Wednesday, May 11, 2011

"That's the Ninja chewing gum bullet!"

Any movie featuring black-tight clad go-go dancers wielding razor-sharp 45 rpm records as weapons and the line, "Chewing gum bullets? A Ninja trick? I've never heard of that one!" has got to be good.
No surprise, then, that the YASUHARU HASEBE 1966 Pop Art cult classic, "ORE NI SAWARU TO ABUNAIZE (DON'T TOUCH ME, I'M DANGEROUS a.k.a. BLACK TIGHT KILLERS)" is an absolute, without-doubt, stone-cold classic.
I watched the film for the first time today -- the final day of my 11-day VACATION.
I had read about "Black Tight Killers" for years, but it wasn't until our trip to SAN FRANCISCO that I finally found a DVD copy of the film.
Although it is currently out of print, I found a $20 used copy at GREEN APPLE BOOKS, our favorite bookstore.
Hasebe was a protégé of the iconoclastic director Seijun Suzuki, and "Black Tight Killers" shows Hasabe shared the wacky humor of his mentor, as well as a fetish for outrageous, unrealistically colorful sets.

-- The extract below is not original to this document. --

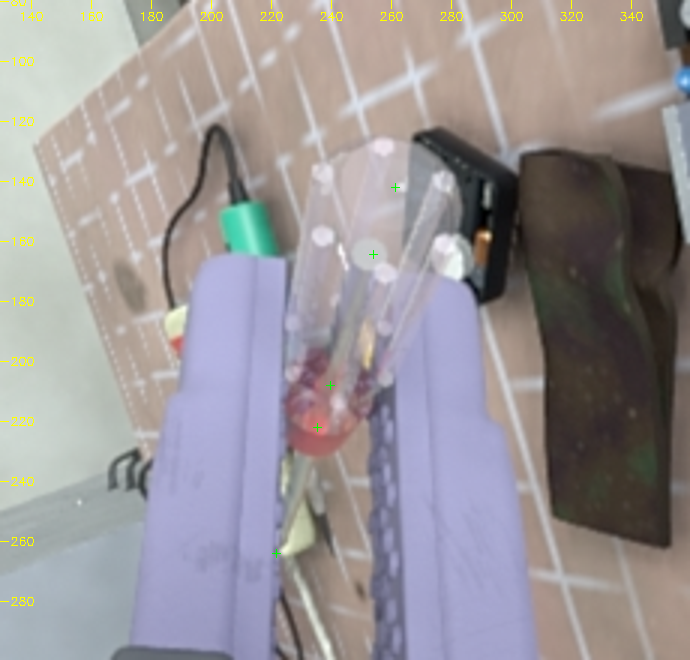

I haven't enjoyed such a spectacle of a film in ages.
There is a value beyond the look and action of the film. It is well made.
Japanese cinema historian CHRIS DESJARDINS describes "Black Tight Killers" as "one of those amazing action movies that perfectly synthesizes a number of elements, seemingly without effort, and blends them into a cohesive whole." "There's a versatile score by Naozumi Yamamoto integrating several styles of Japanese pop, a magnificent, lushly colored production design, a terrific ensemble cast headed by Akira Kobayashi and, of course, Hasebe's guidance," Desjardins writes.
I absolutely agree. "Black Tight Killers" is a joy to watch, a film worth raving about.